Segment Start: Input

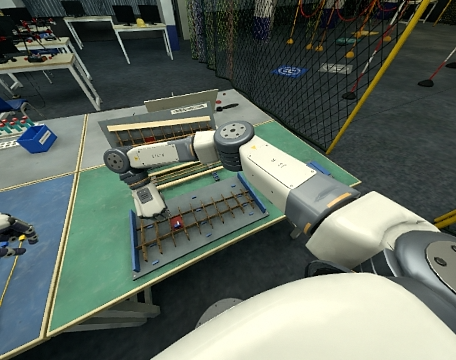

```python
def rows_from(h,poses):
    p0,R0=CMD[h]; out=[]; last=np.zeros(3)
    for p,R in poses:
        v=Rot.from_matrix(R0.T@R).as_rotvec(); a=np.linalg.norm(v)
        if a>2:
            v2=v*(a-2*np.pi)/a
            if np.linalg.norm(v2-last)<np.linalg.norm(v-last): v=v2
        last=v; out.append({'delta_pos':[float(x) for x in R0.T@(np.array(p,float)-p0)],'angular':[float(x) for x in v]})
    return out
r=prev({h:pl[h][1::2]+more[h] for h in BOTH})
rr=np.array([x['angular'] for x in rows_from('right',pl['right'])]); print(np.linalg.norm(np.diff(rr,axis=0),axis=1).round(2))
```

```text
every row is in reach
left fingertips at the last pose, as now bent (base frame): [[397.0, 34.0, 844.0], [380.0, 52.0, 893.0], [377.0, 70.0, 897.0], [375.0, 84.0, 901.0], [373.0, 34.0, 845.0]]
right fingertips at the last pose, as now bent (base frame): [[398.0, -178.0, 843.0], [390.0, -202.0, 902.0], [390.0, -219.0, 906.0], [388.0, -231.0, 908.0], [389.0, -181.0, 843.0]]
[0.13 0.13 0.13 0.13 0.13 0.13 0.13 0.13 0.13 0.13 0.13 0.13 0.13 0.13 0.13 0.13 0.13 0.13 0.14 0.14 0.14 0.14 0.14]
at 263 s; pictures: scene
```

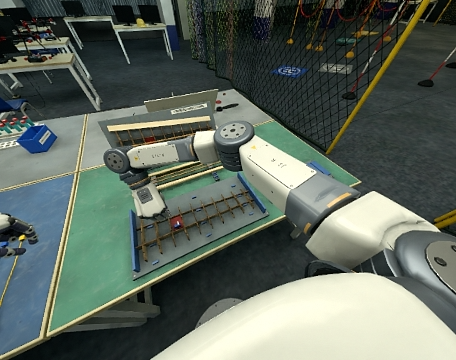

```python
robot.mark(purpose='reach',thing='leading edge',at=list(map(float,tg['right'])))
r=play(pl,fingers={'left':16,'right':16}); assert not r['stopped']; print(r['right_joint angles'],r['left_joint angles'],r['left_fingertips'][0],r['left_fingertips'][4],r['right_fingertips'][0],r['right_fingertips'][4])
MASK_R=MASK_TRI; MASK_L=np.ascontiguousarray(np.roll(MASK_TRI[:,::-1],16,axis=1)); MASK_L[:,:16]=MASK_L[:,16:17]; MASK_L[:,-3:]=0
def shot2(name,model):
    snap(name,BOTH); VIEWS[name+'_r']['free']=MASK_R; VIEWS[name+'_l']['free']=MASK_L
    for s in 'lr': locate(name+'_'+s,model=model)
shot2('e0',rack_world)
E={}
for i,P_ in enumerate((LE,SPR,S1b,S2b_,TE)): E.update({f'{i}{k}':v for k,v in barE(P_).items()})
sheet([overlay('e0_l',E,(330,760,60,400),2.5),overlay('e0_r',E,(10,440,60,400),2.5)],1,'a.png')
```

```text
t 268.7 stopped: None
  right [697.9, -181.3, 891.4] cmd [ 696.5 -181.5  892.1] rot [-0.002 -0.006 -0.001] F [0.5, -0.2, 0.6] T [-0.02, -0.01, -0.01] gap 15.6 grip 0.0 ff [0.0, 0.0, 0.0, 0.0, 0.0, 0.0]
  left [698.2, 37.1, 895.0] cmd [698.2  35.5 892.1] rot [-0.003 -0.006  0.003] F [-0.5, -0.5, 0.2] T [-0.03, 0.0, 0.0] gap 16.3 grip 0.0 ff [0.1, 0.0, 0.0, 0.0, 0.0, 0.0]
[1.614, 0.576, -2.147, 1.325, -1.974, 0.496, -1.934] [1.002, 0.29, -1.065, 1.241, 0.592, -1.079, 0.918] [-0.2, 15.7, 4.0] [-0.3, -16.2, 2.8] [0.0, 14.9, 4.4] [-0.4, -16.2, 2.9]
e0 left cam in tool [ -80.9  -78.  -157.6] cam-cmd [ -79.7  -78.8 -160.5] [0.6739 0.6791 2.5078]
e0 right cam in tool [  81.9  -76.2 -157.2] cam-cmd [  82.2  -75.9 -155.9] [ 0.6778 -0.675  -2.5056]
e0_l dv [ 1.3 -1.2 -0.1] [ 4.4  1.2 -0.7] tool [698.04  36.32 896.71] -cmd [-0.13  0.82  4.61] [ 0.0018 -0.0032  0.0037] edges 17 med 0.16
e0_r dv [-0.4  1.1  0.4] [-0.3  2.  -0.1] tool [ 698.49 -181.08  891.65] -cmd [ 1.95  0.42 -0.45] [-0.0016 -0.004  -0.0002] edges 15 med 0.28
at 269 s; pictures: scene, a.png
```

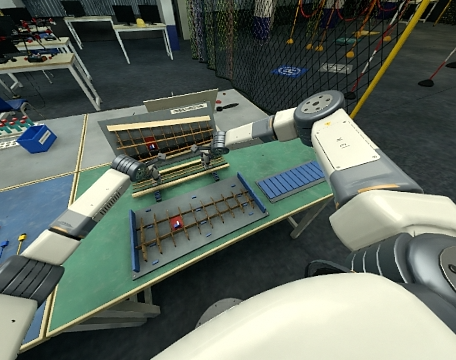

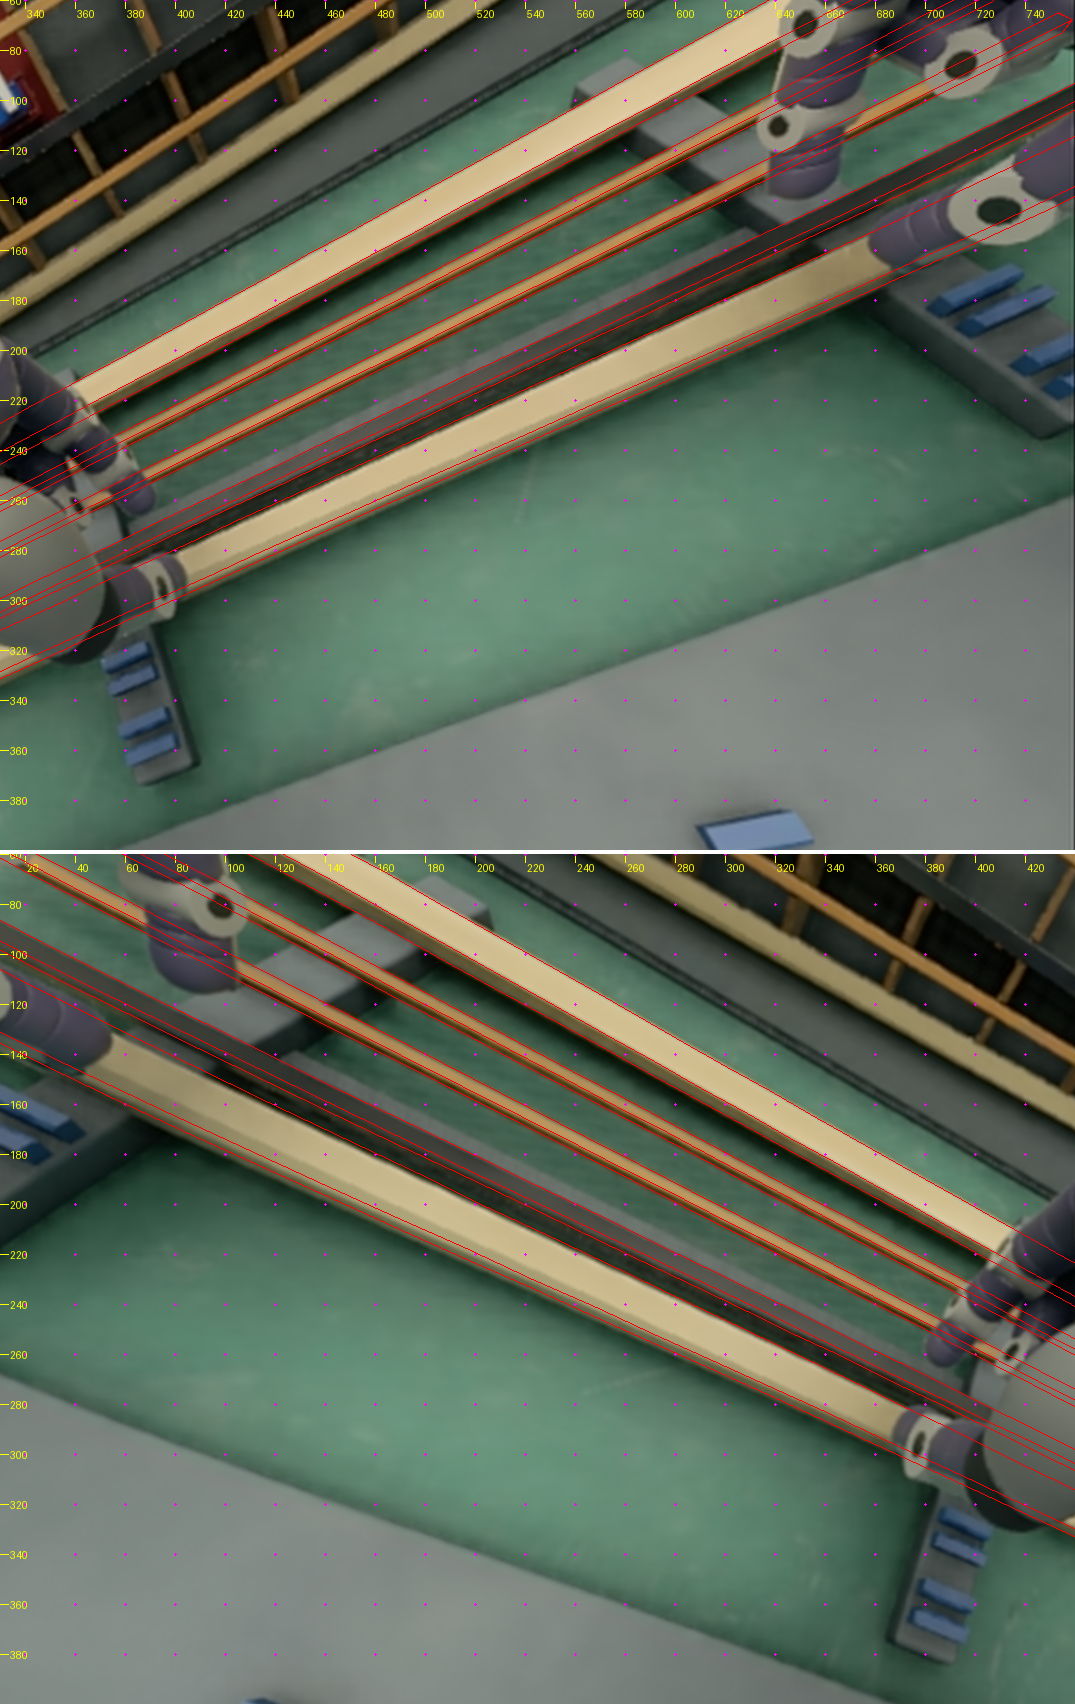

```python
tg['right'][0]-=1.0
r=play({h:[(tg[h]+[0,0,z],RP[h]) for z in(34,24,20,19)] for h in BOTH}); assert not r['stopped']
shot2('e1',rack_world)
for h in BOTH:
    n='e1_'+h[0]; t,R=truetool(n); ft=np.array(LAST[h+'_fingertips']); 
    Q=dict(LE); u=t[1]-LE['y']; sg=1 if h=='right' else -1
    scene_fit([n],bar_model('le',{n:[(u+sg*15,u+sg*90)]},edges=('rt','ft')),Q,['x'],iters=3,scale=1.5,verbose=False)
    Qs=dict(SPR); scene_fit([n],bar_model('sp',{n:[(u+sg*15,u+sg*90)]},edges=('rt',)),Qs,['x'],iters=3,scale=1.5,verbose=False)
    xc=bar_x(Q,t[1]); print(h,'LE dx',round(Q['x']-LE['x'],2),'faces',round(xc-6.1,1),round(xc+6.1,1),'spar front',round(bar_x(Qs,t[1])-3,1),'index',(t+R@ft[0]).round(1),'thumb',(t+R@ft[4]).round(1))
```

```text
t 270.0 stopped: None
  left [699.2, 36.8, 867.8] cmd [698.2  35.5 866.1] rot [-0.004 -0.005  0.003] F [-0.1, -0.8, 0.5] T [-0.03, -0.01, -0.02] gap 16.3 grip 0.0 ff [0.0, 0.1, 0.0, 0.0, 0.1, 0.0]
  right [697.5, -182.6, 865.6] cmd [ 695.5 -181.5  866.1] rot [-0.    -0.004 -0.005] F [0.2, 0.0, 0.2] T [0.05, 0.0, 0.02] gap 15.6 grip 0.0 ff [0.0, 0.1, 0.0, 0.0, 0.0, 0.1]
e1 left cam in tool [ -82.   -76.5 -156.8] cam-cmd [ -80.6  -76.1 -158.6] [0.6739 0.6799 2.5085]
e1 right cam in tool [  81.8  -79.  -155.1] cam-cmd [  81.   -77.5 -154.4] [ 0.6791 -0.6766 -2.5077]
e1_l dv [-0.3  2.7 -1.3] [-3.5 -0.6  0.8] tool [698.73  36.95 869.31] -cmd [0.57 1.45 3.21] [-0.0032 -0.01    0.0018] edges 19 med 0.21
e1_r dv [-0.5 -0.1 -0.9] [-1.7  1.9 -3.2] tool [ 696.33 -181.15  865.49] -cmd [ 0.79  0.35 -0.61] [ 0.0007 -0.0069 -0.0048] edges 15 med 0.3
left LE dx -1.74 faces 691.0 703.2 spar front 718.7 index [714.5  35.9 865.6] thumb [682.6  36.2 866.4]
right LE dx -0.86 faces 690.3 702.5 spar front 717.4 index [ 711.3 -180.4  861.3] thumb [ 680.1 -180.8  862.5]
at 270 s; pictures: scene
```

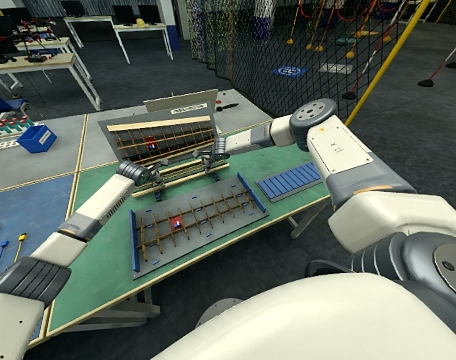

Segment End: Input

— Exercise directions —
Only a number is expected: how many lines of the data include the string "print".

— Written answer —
3